Question

I could write an endless amount of debugging code to handle the various components of input for a function, check that the correct data types are used, make sure things are decendants of the proper prototype objects, the data is within a certain value range or set... The list could go on and on.

But also of course I can use documentation comment APIs to generate good documentation on the expected input and usage.

My question is, how far/in-depth should I go as far as debugging/checking input for code users versus expecting them to read the funtion / method's documentation for proper use?

We could say "That's up to whoever's in charge" but I'm interested in best practice for maximum efficiency.

Was it helpful?

Solution

Focusing on writing "efficient" code without actually defining efficiency is a common trap developers fall into.

Efficiency isn't always reducing the number of CPU cycles required to accomplish a task. In fact, for most programmers, in most cases, obsessing over shaving CPU cycles is a complete waste of time.

Where Efficiency = minimizing CPU cycles

The majority of business software contains trivial logic.

Imagine spending 30 minutes shaving a few CPU cycles off your code. Let's just say you had a good day and shaved off a 2000 cycles. Your typical 2GHz CPU will go through 2,000,000,000 cycles every second which means your 2000 cycles saved amount to 0.000001 seconds or 1 microsecond saved.
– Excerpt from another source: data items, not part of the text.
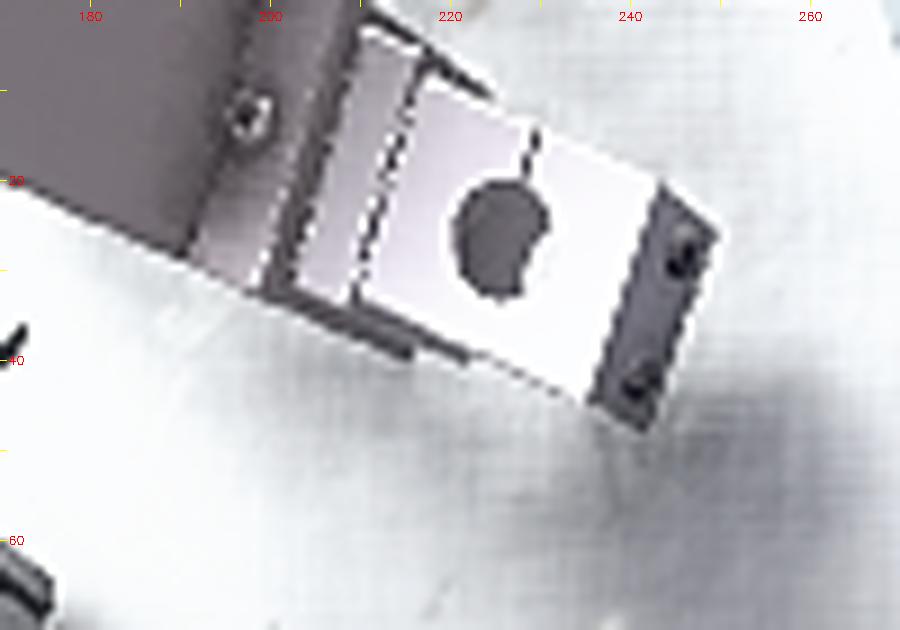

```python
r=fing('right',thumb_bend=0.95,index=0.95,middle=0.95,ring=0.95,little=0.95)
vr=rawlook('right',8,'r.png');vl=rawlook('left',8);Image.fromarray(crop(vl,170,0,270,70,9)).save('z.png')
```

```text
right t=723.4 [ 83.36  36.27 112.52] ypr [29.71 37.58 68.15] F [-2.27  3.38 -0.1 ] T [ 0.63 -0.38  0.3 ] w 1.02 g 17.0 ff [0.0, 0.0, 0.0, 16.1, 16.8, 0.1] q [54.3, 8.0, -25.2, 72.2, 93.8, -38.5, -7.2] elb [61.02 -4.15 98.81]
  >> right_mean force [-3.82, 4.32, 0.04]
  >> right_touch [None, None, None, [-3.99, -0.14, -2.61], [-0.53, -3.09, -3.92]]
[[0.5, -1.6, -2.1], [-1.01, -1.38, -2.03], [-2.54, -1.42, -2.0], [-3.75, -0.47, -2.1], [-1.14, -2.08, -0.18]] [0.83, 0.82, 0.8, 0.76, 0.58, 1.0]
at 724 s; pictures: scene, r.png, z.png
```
Your application would need to run that optimized code 30,000,000 times before you break even on your time investment.

In all my time in the business software world, I can't think of one instance where that initial 30 minute investment would have been paid off before I left that role for another job.

Where Efficiency = time saved IN GENERAL

On the other hand, if you define efficiency in terms of time saved in general then your ROI sky rockets.
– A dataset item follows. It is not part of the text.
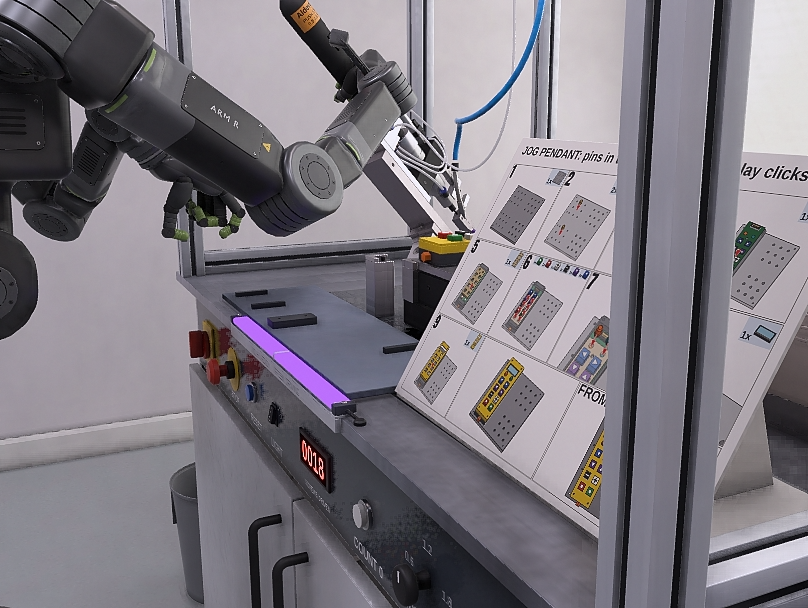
So, in this scenario, time saved includes (but is not limited to) the following:

  • Your time testing your API
  • API Consumer's time debugging issues with your API
  • Your time debugging issues with your API Consumer
  • Your time handling calls about a brittle and broken API (no, the consumer didn't read your documentation)
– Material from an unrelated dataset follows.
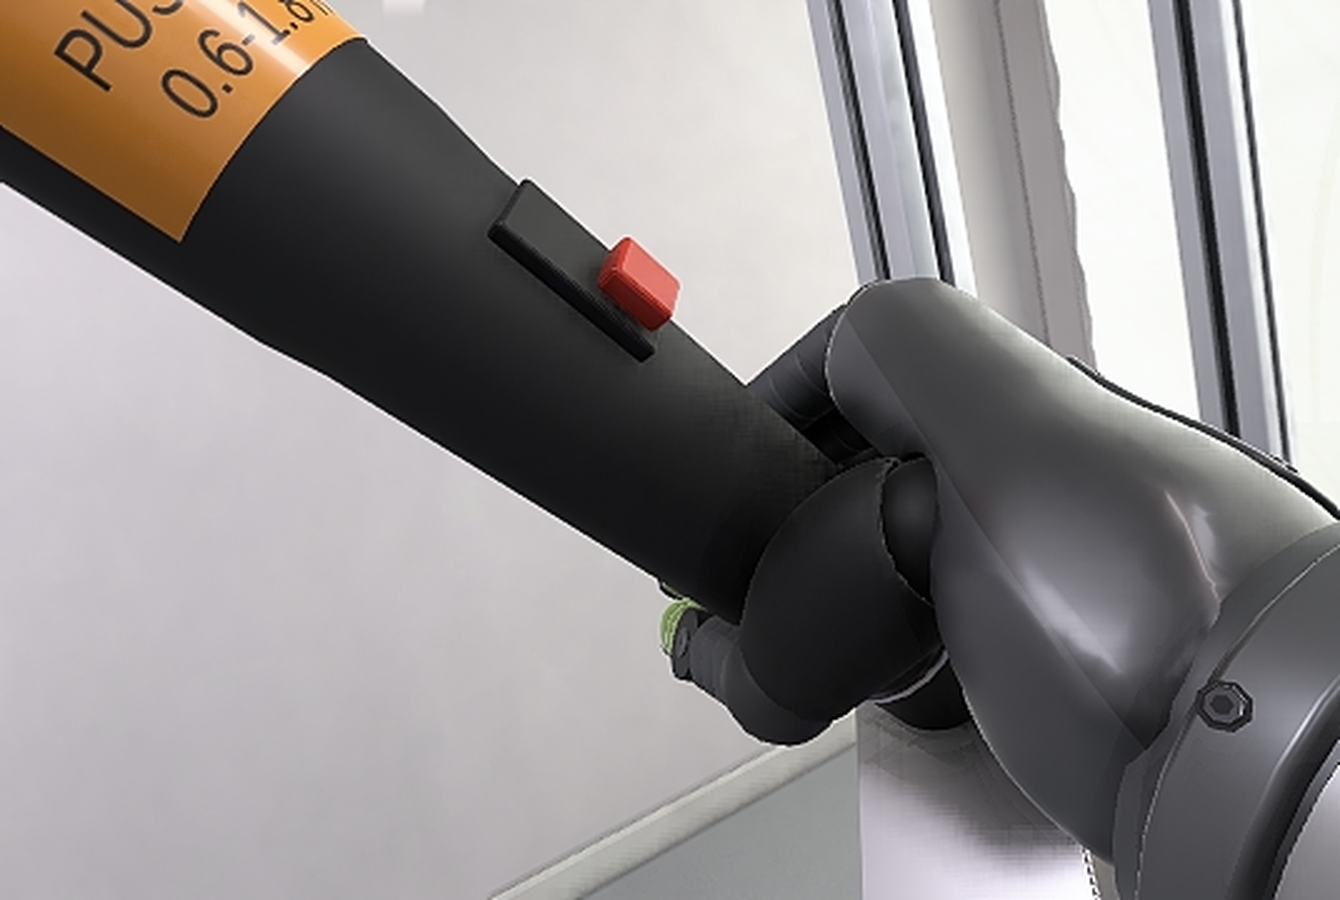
With this definition of efficiency, a little bit of defensive programming goes a long way. Making your API fail early and fail hard on bad input data requires very little upfront time and saves you and your consumers' a boatload of downstream time.

The big thing to remember is that your time and your API consumer's time is much more valuable (read: expensive) than CPU time.

Other domains

There are however domains where efficiency can mean minimizing CPU cycles. But, keep in mind that those domains are fewer and fewer nowadays.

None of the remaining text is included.